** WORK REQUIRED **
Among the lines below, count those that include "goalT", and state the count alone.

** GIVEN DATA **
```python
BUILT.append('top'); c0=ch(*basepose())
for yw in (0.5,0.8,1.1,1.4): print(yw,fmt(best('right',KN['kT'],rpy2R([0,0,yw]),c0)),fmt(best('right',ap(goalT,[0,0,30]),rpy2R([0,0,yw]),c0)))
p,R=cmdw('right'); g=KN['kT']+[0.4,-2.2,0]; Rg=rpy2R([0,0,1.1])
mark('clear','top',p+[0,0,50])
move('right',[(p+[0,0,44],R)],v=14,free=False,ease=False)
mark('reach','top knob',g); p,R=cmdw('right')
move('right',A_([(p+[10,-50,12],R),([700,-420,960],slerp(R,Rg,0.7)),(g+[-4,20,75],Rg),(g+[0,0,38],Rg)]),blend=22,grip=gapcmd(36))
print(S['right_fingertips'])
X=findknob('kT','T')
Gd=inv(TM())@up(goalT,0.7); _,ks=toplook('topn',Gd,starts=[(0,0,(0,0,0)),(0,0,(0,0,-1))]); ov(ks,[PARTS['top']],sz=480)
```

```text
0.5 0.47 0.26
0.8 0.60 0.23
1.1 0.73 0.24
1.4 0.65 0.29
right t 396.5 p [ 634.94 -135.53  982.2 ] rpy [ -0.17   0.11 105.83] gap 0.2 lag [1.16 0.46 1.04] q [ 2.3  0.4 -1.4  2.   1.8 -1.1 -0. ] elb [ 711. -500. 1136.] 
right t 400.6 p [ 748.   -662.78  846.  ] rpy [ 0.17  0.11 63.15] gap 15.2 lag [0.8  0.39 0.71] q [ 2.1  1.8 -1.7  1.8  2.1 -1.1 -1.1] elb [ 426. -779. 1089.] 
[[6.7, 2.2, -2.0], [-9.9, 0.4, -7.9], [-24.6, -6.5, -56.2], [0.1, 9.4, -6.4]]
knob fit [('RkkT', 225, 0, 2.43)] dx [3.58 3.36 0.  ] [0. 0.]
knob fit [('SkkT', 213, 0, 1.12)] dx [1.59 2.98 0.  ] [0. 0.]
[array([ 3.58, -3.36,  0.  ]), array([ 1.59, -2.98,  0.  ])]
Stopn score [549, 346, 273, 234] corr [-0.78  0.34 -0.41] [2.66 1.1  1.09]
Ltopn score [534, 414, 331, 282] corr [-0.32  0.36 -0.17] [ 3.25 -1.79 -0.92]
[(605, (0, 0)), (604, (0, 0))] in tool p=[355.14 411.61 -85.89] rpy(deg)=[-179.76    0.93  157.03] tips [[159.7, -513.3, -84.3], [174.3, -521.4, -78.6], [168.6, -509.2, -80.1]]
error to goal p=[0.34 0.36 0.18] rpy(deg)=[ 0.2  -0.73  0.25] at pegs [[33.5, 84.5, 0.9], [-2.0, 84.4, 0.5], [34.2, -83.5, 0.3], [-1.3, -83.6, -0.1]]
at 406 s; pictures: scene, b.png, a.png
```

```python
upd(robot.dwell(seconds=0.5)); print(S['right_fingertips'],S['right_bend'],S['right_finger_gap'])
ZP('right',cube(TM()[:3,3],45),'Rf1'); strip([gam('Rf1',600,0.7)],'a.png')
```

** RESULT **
2